Experts attribute the rise in the use of painkillers in part to a recognition among medical experts that pain was under-treated in the past and can and should be better controlled. But they also trace the rise in drug prescriptions overall to direct media marketing by pharmaceutical companies to consumers.

"The marketing of pharmaceuticals that we've seen on television in the last 10 years -- the whole `get some medicine for whatever you need attitude' -- has really increased the acceptability of prescription drugs," said Richard A. Rawson, a professor of psychiatry and associate director of the Integrated Substance Abuse Programs at the University of California, Los Angeles.

Media accounts of Ledger's death, Rawson said, emphasized that no illegal drugs were found in the apartment. Such distinctions might lead the public to assume that the medications that were found were harmless.

"There's a stigma that's associated with illicit drugs that isn't associated with legal drugs," he said.

Brad Keith, founder of Axis Residential Treatment in Los Angeles, said prescription drugs have become so acceptable and easy to obtain that they're the leading drugs of choice for his clients.
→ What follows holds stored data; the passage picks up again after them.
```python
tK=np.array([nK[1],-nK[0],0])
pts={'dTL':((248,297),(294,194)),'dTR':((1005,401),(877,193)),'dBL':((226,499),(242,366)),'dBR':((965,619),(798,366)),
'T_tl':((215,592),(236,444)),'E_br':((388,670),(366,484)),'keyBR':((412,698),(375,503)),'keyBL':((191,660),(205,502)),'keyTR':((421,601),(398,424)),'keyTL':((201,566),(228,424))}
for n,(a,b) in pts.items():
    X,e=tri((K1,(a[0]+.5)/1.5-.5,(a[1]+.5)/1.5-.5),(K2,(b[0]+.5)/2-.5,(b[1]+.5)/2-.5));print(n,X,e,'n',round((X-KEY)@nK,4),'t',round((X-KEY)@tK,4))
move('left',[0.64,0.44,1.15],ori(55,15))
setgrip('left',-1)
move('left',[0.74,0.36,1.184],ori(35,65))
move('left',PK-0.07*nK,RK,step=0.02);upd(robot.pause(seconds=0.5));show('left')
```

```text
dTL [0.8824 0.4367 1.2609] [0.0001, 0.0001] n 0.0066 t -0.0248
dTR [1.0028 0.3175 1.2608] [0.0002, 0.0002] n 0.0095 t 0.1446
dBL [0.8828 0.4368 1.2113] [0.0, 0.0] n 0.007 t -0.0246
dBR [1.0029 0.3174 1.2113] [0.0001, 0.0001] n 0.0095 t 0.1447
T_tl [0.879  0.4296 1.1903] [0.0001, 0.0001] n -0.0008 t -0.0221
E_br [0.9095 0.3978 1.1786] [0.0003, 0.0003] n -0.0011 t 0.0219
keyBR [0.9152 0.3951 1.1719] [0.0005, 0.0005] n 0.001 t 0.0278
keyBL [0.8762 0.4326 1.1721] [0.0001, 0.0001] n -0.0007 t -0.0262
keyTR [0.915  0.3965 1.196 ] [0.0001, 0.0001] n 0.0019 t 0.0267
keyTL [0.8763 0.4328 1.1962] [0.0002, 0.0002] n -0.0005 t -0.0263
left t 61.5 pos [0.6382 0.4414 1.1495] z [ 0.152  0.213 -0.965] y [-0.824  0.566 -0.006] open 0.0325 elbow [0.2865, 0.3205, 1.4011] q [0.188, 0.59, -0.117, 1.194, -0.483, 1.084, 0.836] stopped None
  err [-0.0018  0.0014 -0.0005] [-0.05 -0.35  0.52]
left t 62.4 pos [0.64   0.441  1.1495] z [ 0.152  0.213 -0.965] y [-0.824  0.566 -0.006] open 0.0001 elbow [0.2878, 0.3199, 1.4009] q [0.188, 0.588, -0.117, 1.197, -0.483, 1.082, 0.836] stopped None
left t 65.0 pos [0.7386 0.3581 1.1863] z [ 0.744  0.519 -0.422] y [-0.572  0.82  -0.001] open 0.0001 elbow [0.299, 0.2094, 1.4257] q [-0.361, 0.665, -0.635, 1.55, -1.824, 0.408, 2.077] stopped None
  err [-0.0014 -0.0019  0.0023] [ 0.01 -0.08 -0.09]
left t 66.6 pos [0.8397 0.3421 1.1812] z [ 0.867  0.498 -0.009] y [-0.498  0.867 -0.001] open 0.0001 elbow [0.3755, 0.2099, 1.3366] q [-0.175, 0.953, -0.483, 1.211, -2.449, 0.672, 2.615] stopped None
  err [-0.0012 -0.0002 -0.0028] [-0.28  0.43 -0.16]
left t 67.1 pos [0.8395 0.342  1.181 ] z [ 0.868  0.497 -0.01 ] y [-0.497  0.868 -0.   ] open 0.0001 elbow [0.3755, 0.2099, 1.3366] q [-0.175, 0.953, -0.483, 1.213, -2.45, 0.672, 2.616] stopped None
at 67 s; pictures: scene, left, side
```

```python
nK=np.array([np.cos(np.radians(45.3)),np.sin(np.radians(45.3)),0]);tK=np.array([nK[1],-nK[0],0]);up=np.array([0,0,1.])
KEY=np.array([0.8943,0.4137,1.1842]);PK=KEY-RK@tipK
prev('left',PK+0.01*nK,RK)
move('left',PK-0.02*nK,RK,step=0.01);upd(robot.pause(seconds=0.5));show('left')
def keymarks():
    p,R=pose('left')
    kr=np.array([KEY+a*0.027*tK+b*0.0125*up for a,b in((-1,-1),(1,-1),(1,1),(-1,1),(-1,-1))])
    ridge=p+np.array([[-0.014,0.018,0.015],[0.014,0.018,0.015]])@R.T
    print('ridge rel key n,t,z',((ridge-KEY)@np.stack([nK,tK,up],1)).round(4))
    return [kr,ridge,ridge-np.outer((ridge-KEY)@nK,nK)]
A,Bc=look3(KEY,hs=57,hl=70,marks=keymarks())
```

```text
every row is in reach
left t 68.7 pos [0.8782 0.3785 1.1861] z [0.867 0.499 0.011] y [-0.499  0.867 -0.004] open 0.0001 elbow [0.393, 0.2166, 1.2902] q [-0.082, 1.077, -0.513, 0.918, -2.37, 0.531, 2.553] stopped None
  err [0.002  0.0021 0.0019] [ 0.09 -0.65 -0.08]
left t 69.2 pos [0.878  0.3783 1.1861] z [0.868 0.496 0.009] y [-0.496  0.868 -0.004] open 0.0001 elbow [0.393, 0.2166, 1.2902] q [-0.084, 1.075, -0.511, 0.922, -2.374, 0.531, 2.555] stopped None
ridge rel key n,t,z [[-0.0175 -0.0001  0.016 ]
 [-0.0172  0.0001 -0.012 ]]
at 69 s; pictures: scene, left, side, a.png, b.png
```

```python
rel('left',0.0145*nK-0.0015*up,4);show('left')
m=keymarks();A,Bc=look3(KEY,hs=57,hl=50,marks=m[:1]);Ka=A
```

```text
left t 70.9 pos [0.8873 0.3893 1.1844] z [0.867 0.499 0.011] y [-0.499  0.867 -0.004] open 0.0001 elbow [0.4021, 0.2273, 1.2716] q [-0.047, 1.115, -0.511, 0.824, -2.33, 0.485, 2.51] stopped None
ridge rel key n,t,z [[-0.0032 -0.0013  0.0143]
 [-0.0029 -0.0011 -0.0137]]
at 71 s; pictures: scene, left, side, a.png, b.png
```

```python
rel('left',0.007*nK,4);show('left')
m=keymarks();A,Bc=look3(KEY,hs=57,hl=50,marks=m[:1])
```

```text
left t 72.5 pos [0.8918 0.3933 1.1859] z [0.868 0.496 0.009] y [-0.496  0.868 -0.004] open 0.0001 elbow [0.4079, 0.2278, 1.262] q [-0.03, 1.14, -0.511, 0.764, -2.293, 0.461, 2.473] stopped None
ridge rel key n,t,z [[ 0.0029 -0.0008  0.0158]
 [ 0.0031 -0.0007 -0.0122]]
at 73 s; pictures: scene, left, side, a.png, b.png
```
The most popular drugs abused are painkillers such as Vicodin.Keith said doctors should be more careful about the quantity and kinds of drugs they prescribe: "Doctors will prescribe these medications at the drop of a hat. It's incredibly easy for people to get them."

It's illegal to possess controlled substances without a prescription. But prosecutions for possession are rare. Response from state and federal governments and pharmaceutical companies, meanwhile, has been limited.

In 2004, the Bush administration introduced an effort to control prescription-drug abuse focused on reducing sales of narcotic medications online or by doctors who write pain prescriptions too freely.

Makers of prescription drugs, including Vicodin's Abbott Laboratories Inc., Valium's Hoffmann-La Roche Inc. and Pfizer Inc., the maker of Xanax, say they have instituted public awareness campaigns about the dangers of prescription-drug abuse, such as giving doctors and parents brochures about monitoring the pills.

The new White House campaign is aimed at the parents of teenagers, Walters said. He cited surveys showing that many teenagers who abuse prescription drugs get them from their parents' or friends' medicine cabinets. Parents have no idea it's a problem, he said.

"We want people to have access to pain relief that's changed people's lives for the better," Walters said. "We don't want them to fear beneficial medications. But we want them to control them, to dispose of them when they're done with them and to talk with their kids."